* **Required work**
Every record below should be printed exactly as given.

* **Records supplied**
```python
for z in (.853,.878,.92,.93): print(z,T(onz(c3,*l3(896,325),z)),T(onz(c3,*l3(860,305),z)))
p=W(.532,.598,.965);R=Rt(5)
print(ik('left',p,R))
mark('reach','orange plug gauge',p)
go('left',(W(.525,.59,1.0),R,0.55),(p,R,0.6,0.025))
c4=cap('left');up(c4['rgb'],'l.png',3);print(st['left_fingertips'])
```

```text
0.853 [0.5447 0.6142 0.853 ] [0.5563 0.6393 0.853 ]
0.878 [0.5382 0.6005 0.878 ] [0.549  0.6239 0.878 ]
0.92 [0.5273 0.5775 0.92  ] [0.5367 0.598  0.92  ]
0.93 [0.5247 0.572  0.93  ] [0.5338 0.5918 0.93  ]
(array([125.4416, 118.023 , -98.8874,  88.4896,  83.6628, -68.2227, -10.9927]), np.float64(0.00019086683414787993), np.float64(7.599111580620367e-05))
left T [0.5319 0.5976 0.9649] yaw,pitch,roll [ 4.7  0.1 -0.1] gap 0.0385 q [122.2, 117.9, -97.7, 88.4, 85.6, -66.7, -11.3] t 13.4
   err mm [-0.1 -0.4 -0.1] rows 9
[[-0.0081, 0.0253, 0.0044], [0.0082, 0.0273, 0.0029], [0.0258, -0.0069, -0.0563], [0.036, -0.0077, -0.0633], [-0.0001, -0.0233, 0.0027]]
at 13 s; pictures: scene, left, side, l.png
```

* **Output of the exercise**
```python
for z in (.853,.878,.92,.93): print(z,T(onz(c3,*l3(896,325),z)),T(onz(c3,*l3(860,305),z)))
p=W(.532,.598,.965);R=Rt(5)
print(ik('left',p,R))
mark('reach','orange plug gauge',p)
go('left',(W(.525,.59,1.0),R,0.55),(p,R,0.6,0.025))
c4=cap('left');up(c4['rgb'],'l.png',3);print(st['left_fingertips'])
```

```text
0.853 [0.5447 0.6142 0.853 ] [0.5563 0.6393 0.853 ]
0.878 [0.5382 0.6005 0.878 ] [0.549  0.6239 0.878 ]
0.92 [0.5273 0.5775 0.92  ] [0.5367 0.598  0.92  ]
0.93 [0.5247 0.572  0.93  ] [0.5338 0.5918 0.93  ]
(array([125.4416, 118.023 , -98.8874,  88.4896,  83.6628, -68.2227, -10.9927]), np.float64(0.00019086683414787993), np.float64(7.599111580620367e-05))
left T [0.5319 0.5976 0.9649] yaw,pitch,roll [ 4.7  0.1 -0.1] gap 0.0385 q [122.2, 117.9, -97.7, 88.4, 85.6, -66.7, -11.3] t 13.4
   err mm [-0.1 -0.4 -0.1] rows 9
[[-0.0081, 0.0253, 0.0044], [0.0082, 0.0273, 0.0029], [0.0258, -0.0069, -0.0563], [0.036, -0.0077, -0.0633], [-0.0001, -0.0233, 0.0027]]
at 13 s; pictures: scene, left, side, l.png
```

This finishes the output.